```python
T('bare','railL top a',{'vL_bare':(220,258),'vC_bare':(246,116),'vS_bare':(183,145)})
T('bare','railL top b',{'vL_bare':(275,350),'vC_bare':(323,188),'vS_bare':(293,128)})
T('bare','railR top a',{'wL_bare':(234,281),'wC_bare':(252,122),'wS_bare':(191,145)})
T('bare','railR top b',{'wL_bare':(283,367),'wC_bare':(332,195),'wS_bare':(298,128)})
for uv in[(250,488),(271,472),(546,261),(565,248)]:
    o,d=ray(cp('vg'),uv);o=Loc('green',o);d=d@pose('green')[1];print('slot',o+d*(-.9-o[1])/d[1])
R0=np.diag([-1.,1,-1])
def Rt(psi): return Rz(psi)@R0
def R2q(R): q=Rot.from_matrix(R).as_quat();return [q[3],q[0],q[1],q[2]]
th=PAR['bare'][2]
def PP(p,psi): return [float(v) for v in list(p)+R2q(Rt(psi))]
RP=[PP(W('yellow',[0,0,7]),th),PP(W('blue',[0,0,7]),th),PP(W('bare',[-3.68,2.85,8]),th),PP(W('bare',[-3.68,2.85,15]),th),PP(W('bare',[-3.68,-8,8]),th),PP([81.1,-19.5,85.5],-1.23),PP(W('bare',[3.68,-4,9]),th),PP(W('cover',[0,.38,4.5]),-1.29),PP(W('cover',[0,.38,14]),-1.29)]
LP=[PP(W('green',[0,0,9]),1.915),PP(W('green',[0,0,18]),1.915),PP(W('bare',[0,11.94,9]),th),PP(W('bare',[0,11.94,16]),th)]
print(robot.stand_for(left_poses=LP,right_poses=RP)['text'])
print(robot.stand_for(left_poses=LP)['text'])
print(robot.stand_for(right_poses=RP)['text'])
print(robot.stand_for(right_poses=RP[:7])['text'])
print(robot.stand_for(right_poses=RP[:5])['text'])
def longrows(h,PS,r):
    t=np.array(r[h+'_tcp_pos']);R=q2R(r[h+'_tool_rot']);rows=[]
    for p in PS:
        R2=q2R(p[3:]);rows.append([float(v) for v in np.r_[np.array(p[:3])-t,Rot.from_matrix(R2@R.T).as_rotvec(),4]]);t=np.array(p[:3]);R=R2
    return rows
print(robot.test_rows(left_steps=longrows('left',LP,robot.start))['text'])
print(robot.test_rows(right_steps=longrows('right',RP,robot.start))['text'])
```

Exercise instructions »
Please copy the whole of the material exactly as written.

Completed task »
```python
T('bare','railL top a',{'vL_bare':(220,258),'vC_bare':(246,116),'vS_bare':(183,145)})
T('bare','railL top b',{'vL_bare':(275,350),'vC_bare':(323,188),'vS_bare':(293,128)})
T('bare','railR top a',{'wL_bare':(234,281),'wC_bare':(252,122),'wS_bare':(191,145)})
T('bare','railR top b',{'wL_bare':(283,367),'wC_bare':(332,195),'wS_bare':(298,128)})
for uv in[(250,488),(271,472),(546,261),(565,248)]:
    o,d=ray(cp('vg'),uv);o=Loc('green',o);d=d@pose('green')[1];print('slot',o+d*(-.9-o[1])/d[1])
R0=np.diag([-1.,1,-1])
def Rt(psi): return Rz(psi)@R0
def R2q(R): q=Rot.from_matrix(R).as_quat();return [q[3],q[0],q[1],q[2]]
th=PAR['bare'][2]
def PP(p,psi): return [float(v) for v in list(p)+R2q(Rt(psi))]
RP=[PP(W('yellow',[0,0,7]),th),PP(W('blue',[0,0,7]),th),PP(W('bare',[-3.68,2.85,8]),th),PP(W('bare',[-3.68,2.85,15]),th),PP(W('bare',[-3.68,-8,8]),th),PP([81.1,-19.5,85.5],-1.23),PP(W('bare',[3.68,-4,9]),th),PP(W('cover',[0,.38,4.5]),-1.29),PP(W('cover',[0,.38,14]),-1.29)]
LP=[PP(W('green',[0,0,9]),1.915),PP(W('green',[0,0,18]),1.915),PP(W('bare',[0,11.94,9]),th),PP(W('bare',[0,11.94,16]),th)]
print(robot.stand_for(left_poses=LP,right_poses=RP)['text'])
print(robot.stand_for(left_poses=LP)['text'])
print(robot.stand_for(right_poses=RP)['text'])
print(robot.stand_for(right_poses=RP[:7])['text'])
print(robot.stand_for(right_poses=RP[:5])['text'])
def longrows(h,PS,r):
    t=np.array(r[h+'_tcp_pos']);R=q2R(r[h+'_tool_rot']);rows=[]
    for p in PS:
        R2=q2R(p[3:]);rows.append([float(v) for v in np.r_[np.array(p[:3])-t,Rot.from_matrix(R2@R.T).as_rotvec(),4]]);t=np.array(p[:3]);R=R2
    return rows
print(robot.test_rows(left_steps=longrows('left',LP,robot.start))['text'])
print(robot.test_rows(right_steps=longrows('right',RP,robot.start))['text'])
```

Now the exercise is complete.